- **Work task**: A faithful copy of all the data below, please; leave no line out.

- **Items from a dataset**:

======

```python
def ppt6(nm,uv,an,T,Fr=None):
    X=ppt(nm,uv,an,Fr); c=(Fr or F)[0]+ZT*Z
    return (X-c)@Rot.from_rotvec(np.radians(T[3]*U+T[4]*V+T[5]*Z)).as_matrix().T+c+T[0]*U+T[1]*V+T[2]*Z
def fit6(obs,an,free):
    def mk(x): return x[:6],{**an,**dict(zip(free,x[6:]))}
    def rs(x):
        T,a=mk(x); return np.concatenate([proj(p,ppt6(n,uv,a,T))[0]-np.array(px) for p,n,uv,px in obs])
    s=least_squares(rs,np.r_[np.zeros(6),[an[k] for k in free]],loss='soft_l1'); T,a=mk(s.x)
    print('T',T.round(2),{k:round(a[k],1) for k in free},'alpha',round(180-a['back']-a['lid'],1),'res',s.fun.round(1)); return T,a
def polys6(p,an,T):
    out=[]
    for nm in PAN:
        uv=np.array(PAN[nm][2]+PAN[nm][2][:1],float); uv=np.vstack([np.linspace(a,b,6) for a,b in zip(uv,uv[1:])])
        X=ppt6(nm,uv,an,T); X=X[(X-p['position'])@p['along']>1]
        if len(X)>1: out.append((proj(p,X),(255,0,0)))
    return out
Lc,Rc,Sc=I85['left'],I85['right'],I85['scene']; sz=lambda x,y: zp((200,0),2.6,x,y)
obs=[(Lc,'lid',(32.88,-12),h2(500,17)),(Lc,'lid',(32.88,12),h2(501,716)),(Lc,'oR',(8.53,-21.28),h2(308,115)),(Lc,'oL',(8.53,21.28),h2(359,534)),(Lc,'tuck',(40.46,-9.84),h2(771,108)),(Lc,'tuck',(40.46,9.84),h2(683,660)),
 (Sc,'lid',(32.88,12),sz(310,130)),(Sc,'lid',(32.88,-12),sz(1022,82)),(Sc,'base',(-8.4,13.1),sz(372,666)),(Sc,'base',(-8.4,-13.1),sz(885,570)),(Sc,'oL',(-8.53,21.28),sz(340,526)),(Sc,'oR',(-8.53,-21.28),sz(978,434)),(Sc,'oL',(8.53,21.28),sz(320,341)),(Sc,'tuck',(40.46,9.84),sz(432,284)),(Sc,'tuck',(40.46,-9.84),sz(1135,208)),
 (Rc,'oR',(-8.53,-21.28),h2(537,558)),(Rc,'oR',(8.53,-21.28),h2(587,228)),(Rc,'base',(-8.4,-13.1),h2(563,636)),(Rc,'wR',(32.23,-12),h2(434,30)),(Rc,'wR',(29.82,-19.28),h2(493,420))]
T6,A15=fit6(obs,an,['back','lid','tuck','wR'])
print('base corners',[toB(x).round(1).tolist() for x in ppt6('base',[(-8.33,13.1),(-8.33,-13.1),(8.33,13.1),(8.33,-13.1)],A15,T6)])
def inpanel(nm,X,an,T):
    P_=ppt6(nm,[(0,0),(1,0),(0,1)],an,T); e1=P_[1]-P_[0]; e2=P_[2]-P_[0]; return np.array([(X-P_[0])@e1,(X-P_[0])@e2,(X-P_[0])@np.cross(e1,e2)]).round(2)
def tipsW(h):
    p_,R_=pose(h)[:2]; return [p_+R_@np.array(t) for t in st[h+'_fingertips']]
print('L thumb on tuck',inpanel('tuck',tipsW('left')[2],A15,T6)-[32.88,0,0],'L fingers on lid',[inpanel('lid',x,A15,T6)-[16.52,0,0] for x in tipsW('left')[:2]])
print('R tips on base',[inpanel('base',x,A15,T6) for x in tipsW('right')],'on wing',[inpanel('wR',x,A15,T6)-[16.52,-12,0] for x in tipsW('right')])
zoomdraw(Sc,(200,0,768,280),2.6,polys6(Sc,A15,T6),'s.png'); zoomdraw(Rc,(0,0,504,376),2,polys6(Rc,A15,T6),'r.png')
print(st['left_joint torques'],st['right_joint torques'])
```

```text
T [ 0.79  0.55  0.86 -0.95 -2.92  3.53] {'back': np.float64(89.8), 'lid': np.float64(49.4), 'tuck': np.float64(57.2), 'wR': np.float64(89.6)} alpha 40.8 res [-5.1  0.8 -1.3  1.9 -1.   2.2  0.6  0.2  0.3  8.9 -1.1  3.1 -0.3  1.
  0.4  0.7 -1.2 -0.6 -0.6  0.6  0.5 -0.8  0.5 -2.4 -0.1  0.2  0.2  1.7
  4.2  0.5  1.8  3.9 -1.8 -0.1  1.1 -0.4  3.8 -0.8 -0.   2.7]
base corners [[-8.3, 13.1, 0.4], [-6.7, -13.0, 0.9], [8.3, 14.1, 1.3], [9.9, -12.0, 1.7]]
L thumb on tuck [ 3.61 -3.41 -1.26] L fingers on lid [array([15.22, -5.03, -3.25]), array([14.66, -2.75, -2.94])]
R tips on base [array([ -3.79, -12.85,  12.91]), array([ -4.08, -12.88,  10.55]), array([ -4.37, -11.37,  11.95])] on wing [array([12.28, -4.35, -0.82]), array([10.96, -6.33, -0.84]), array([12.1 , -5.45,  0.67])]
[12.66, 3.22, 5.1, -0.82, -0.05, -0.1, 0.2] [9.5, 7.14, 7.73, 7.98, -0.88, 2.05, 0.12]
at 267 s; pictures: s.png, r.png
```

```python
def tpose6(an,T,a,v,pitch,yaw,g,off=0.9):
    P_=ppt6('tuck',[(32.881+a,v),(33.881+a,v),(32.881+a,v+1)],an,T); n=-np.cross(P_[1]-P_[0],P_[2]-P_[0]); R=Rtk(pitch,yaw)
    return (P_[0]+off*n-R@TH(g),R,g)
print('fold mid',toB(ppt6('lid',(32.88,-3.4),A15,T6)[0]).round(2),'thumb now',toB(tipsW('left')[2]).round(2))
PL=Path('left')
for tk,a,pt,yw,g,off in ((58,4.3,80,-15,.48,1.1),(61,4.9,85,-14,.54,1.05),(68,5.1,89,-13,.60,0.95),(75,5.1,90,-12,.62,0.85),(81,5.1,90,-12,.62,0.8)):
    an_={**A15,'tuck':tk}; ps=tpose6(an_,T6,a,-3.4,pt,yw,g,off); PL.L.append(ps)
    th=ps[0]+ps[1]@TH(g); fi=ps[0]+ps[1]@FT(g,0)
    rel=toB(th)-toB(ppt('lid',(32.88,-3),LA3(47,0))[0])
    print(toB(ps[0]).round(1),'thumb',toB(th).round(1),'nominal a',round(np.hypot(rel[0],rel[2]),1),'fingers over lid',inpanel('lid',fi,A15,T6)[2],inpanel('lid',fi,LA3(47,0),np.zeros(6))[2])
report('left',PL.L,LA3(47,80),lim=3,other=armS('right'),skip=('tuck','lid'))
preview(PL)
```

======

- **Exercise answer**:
```python
def ppt6(nm,uv,an,T,Fr=None):
    X=ppt(nm,uv,an,Fr); c=(Fr or F)[0]+ZT*Z
    return (X-c)@Rot.from_rotvec(np.radians(T[3]*U+T[4]*V+T[5]*Z)).as_matrix().T+c+T[0]*U+T[1]*V+T[2]*Z
def fit6(obs,an,free):
    def mk(x): return x[:6],{**an,**dict(zip(free,x[6:]))}
    def rs(x):
        T,a=mk(x); return np.concatenate([proj(p,ppt6(n,uv,a,T))[0]-np.array(px) for p,n,uv,px in obs])
    s=least_squares(rs,np.r_[np.zeros(6),[an[k] for k in free]],loss='soft_l1'); T,a=mk(s.x)
    print('T',T.round(2),{k:round(a[k],1) for k in free},'alpha',round(180-a['back']-a['lid'],1),'res',s.fun.round(1)); return T,a
def polys6(p,an,T):
    out=[]
    for nm in PAN:
        uv=np.array(PAN[nm][2]+PAN[nm][2][:1],float); uv=np.vstack([np.linspace(a,b,6) for a,b in zip(uv,uv[1:])])
        X=ppt6(nm,uv,an,T); X=X[(X-p['position'])@p['along']>1]
        if len(X)>1: out.append((proj(p,X),(255,0,0)))
    return out
Lc,Rc,Sc=I85['left'],I85['right'],I85['scene']; sz=lambda x,y: zp((200,0),2.6,x,y)
obs=[(Lc,'lid',(32.88,-12),h2(500,17)),(Lc,'lid',(32.88,12),h2(501,716)),(Lc,'oR',(8.53,-21.28),h2(308,115)),(Lc,'oL',(8.53,21.28),h2(359,534)),(Lc,'tuck',(40.46,-9.84),h2(771,108)),(Lc,'tuck',(40.46,9.84),h2(683,660)),
 (Sc,'lid',(32.88,12),sz(310,130)),(Sc,'lid',(32.88,-12),sz(1022,82)),(Sc,'base',(-8.4,13.1),sz(372,666)),(Sc,'base',(-8.4,-13.1),sz(885,570)),(Sc,'oL',(-8.53,21.28),sz(340,526)),(Sc,'oR',(-8.53,-21.28),sz(978,434)),(Sc,'oL',(8.53,21.28),sz(320,341)),(Sc,'tuck',(40.46,9.84),sz(432,284)),(Sc,'tuck',(40.46,-9.84),sz(1135,208)),
 (Rc,'oR',(-8.53,-21.28),h2(537,558)),(Rc,'oR',(8.53,-21.28),h2(587,228)),(Rc,'base',(-8.4,-13.1),h2(563,636)),(Rc,'wR',(32.23,-12),h2(434,30)),(Rc,'wR',(29.82,-19.28),h2(493,420))]
T6,A15=fit6(obs,an,['back','lid','tuck','wR'])
print('base corners',[toB(x).round(1).tolist() for x in ppt6('base',[(-8.33,13.1),(-8.33,-13.1),(8.33,13.1),(8.33,-13.1)],A15,T6)])
def inpanel(nm,X,an,T):
    P_=ppt6(nm,[(0,0),(1,0),(0,1)],an,T); e1=P_[1]-P_[0]; e2=P_[2]-P_[0]; return np.array([(X-P_[0])@e1,(X-P_[0])@e2,(X-P_[0])@np.cross(e1,e2)]).round(2)
def tipsW(h):
    p_,R_=pose(h)[:2]; return [p_+R_@np.array(t) for t in st[h+'_fingertips']]
print('L thumb on tuck',inpanel('tuck',tipsW('left')[2],A15,T6)-[32.88,0,0],'L fingers on lid',[inpanel('lid',x,A15,T6)-[16.52,0,0] for x in tipsW('left')[:2]])
print('R tips on base',[inpanel('base',x,A15,T6) for x in tipsW('right')],'on wing',[inpanel('wR',x,A15,T6)-[16.52,-12,0] for x in tipsW('right')])
zoomdraw(Sc,(200,0,768,280),2.6,polys6(Sc,A15,T6),'s.png'); zoomdraw(Rc,(0,0,504,376),2,polys6(Rc,A15,T6),'r.png')
print(st['left_joint torques'],st['right_joint torques'])
```

```text
T [ 0.79  0.55  0.86 -0.95 -2.92  3.53] {'back': np.float64(89.8), 'lid': np.float64(49.4), 'tuck': np.float64(57.2), 'wR': np.float64(89.6)} alpha 40.8 res [-5.1  0.8 -1.3  1.9 -1.   2.2  0.6  0.2  0.3  8.9 -1.1  3.1 -0.3  1.
  0.4  0.7 -1.2 -0.6 -0.6  0.6  0.5 -0.8  0.5 -2.4 -0.1  0.2  0.2  1.7
  4.2  0.5  1.8  3.9 -1.8 -0.1  1.1 -0.4  3.8 -0.8 -0.   2.7]
base corners [[-8.3, 13.1, 0.4], [-6.7, -13.0, 0.9], [8.3, 14.1, 1.3], [9.9, -12.0, 1.7]]
L thumb on tuck [ 3.61 -3.41 -1.26] L fingers on lid [array([15.22, -5.03, -3.25]), array([14.66, -2.75, -2.94])]
R tips on base [array([ -3.79, -12.85,  12.91]), array([ -4.08, -12.88,  10.55]), array([ -4.37, -11.37,  11.95])] on wing [array([12.28, -4.35, -0.82]), array([10.96, -6.33, -0.84]), array([12.1 , -5.45,  0.67])]
[12.66, 3.22, 5.1, -0.82, -0.05, -0.1, 0.2] [9.5, 7.14, 7.73, 7.98, -0.88, 2.05, 0.12]
at 267 s; pictures: s.png, r.png
```

```python
def tpose6(an,T,a,v,pitch,yaw,g,off=0.9):
    P_=ppt6('tuck',[(32.881+a,v),(33.881+a,v),(32.881+a,v+1)],an,T); n=-np.cross(P_[1]-P_[0],P_[2]-P_[0]); R=Rtk(pitch,yaw)
    return (P_[0]+off*n-R@TH(g),R,g)
print('fold mid',toB(ppt6('lid',(32.88,-3.4),A15,T6)[0]).round(2),'thumb now',toB(tipsW('left')[2]).round(2))
PL=Path('left')
for tk,a,pt,yw,g,off in ((58,4.3,80,-15,.48,1.1),(61,4.9,85,-14,.54,1.05),(68,5.1,89,-13,.60,0.95),(75,5.1,90,-12,.62,0.85),(81,5.1,90,-12,.62,0.8)):
    an_={**A15,'tuck':tk}; ps=tpose6(an_,T6,a,-3.4,pt,yw,g,off); PL.L.append(ps)
    th=ps[0]+ps[1]@TH(g); fi=ps[0]+ps[1]@FT(g,0)
    rel=toB(th)-toB(ppt('lid',(32.88,-3),LA3(47,0))[0])
    print(toB(ps[0]).round(1),'thumb',toB(th).round(1),'nominal a',round(np.hypot(rel[0],rel[2]),1),'fingers over lid',inpanel('lid',fi,A15,T6)[2],inpanel('lid',fi,LA3(47,0),np.zeros(6))[2])
report('left',PL.L,LA3(47,80),lim=3,other=armS('right'),skip=('tuck','lid'))
preview(PL)
```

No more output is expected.